タクシーはどこでも走るようで意外と違うそうらしい。タクシーにはそれぞれ、特定の範囲内の地域を走り、その中で業務を行ないます。タクシー運転手にも戻る会社と家があり、例えば、現在の県から他県への移動をします。しかし、その県にはその県のタクシー会社がちゃんといるため、表示を『回送』などにして、元いた地域に戻らないといけないそうです。
そうしないと、最悪な場合。相当遠くまで走らされることもあります。『回送』などのタクシーを見かけたら、そーいう事だと思った方が良いそうです。

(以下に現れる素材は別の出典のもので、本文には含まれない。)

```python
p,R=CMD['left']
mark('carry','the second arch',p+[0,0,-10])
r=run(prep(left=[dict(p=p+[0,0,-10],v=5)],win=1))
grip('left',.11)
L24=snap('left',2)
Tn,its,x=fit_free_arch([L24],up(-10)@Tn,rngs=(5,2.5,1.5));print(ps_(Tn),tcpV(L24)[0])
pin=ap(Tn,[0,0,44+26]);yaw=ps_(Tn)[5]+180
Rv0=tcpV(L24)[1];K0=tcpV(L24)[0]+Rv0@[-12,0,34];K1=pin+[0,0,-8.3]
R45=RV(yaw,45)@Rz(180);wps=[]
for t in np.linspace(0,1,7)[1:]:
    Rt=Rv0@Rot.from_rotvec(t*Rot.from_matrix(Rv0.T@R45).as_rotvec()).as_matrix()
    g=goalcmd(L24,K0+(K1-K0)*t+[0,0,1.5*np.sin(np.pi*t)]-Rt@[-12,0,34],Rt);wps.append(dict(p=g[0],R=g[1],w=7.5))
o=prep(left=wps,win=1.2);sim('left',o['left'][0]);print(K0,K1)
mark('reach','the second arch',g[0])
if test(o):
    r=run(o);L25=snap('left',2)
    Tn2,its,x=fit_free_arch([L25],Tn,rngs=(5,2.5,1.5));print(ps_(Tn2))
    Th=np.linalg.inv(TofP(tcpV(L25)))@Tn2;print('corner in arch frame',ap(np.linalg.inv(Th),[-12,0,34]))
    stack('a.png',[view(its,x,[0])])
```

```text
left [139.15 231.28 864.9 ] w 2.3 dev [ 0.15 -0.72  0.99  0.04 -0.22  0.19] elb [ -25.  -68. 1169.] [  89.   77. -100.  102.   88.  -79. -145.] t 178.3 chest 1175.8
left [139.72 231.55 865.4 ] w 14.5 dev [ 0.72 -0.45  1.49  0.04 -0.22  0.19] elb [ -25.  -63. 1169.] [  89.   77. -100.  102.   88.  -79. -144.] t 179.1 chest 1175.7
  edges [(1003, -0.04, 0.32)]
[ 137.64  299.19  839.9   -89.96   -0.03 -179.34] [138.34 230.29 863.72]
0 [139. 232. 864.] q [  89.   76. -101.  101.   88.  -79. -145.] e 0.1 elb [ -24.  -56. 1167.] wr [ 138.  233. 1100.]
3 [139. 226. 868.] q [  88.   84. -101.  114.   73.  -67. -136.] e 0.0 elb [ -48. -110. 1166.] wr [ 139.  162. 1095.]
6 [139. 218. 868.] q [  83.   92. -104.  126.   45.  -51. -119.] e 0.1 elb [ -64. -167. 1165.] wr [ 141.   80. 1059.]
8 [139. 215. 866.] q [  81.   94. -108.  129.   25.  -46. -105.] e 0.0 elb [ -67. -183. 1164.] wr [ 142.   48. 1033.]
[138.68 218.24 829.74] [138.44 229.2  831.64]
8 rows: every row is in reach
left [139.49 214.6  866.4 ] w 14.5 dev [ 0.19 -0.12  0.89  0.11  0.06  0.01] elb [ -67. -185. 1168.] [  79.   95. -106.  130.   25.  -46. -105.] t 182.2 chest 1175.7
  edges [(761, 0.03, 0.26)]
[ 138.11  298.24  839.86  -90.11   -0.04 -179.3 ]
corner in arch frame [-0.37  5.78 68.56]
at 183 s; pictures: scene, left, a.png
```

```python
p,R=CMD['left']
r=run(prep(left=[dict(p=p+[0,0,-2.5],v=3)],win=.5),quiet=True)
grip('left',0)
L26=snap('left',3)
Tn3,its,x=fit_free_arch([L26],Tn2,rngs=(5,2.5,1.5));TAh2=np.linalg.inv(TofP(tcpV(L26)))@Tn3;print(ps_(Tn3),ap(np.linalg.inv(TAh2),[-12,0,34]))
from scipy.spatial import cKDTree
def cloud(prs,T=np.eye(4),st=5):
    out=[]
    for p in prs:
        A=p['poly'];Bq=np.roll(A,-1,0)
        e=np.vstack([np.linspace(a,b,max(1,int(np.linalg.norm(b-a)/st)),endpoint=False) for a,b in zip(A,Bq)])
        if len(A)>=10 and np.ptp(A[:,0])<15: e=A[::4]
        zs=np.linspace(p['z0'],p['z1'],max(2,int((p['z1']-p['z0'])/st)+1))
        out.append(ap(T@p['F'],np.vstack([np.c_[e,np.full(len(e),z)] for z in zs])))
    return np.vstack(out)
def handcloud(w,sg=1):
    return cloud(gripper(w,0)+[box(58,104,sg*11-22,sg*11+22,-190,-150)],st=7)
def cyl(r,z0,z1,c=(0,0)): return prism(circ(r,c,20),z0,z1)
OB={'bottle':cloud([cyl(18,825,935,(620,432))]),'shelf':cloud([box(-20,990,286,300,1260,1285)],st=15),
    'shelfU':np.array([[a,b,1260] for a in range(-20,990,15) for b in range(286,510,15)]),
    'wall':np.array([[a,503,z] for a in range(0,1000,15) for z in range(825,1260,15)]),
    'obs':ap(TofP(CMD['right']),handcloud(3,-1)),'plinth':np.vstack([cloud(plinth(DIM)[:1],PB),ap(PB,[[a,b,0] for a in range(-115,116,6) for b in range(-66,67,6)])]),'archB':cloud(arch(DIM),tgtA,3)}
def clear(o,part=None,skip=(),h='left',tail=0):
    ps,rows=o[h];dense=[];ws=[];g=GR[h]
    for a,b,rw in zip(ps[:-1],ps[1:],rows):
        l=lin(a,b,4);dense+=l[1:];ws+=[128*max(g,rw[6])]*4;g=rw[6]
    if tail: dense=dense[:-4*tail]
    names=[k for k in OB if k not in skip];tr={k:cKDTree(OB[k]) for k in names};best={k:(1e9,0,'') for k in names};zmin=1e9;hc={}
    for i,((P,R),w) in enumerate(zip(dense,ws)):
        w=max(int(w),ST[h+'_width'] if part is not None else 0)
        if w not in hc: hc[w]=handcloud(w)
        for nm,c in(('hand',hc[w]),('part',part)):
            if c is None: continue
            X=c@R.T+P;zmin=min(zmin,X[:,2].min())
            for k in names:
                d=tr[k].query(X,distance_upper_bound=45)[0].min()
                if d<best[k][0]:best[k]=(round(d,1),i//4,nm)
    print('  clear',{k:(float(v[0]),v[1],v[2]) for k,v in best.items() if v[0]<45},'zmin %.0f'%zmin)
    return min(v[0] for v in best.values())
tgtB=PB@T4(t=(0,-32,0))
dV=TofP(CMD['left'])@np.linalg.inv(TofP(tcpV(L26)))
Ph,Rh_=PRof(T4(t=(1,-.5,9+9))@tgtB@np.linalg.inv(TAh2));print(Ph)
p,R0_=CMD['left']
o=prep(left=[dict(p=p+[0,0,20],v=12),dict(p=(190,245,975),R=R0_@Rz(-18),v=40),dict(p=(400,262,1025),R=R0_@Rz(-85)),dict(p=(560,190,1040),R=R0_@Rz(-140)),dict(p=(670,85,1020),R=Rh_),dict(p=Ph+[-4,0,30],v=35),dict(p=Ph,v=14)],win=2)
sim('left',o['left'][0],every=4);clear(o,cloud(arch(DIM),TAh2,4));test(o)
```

また、相当遠い場所を目的地にするお客様の”乗り逃げ”防止のため、乗せないこともあるそうですよ。
『東京から青森までいいかな?』
『新幹線か飛行機使え!』
いくら儲かるからといって、そんなところまで運転できません。儲かりますが、冗談は止めましょう。過労で死にます。『VALENZ TAXI』ならテレポートで一発ですが、他のタクシーではそういきませんので止めてください。
パクパク……
「……美癒ぴーの弁当、食いてぇな」
今日は美癒ぴーと時間で会わなかったから弁当をもらっていない。コンビニなどの飯が不味く感じてしまう美癒ぴーの料理の腕は、ある意味ダメだ。天使の味だった。
「ふぇー、ま。夜を期待するか」
コンコンッ
「ん?」
ノックをされて、窓の方を見ると
「あのー。乗せてもらっても、いいですぅ?」
「え?」
大野鳥夜枝がいる。なんでだ?さっき、温泉に行ったんだろ?なんでそんなすぐに出ている?
しかし、それだけではなかった。
「もう1人、いるんですけど」
「は?」
こいつ等、『回送』という文字が見えないのだろうか。いや、そんなことより。
「○○○○会館まで良いかしら?」
「急いでいるから乗せて頂戴」
大野鳥夜枝が2人も、日野っちのタクシーに乗車するのであった。